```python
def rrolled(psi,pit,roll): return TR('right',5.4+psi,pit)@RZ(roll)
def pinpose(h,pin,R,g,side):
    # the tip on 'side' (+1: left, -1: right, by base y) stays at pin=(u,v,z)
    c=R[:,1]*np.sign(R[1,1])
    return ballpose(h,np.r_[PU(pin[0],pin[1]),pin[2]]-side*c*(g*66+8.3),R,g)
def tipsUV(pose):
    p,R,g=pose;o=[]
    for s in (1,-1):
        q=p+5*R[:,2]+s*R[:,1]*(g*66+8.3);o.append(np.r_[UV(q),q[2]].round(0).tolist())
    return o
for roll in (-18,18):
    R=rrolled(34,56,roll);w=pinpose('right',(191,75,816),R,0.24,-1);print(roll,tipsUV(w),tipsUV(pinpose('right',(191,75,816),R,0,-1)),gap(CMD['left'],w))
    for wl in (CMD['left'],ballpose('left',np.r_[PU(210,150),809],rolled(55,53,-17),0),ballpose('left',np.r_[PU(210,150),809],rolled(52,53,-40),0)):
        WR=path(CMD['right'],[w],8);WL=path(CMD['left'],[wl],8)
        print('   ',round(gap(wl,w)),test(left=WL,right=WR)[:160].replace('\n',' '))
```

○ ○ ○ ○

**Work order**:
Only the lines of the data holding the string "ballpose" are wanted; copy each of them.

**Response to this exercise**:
    return ballpose(h,np.r_[PU(pin[0],pin[1]),pin[2]]-side*c*(g*66+8.3),R,g)
    for wl in (CMD['left'],ballpose('left',np.r_[PU(210,150),809],rolled(55,53,-17),0),ballpose('left',np.r_[PU(210,150),809],rolled(52,53,-40),0)):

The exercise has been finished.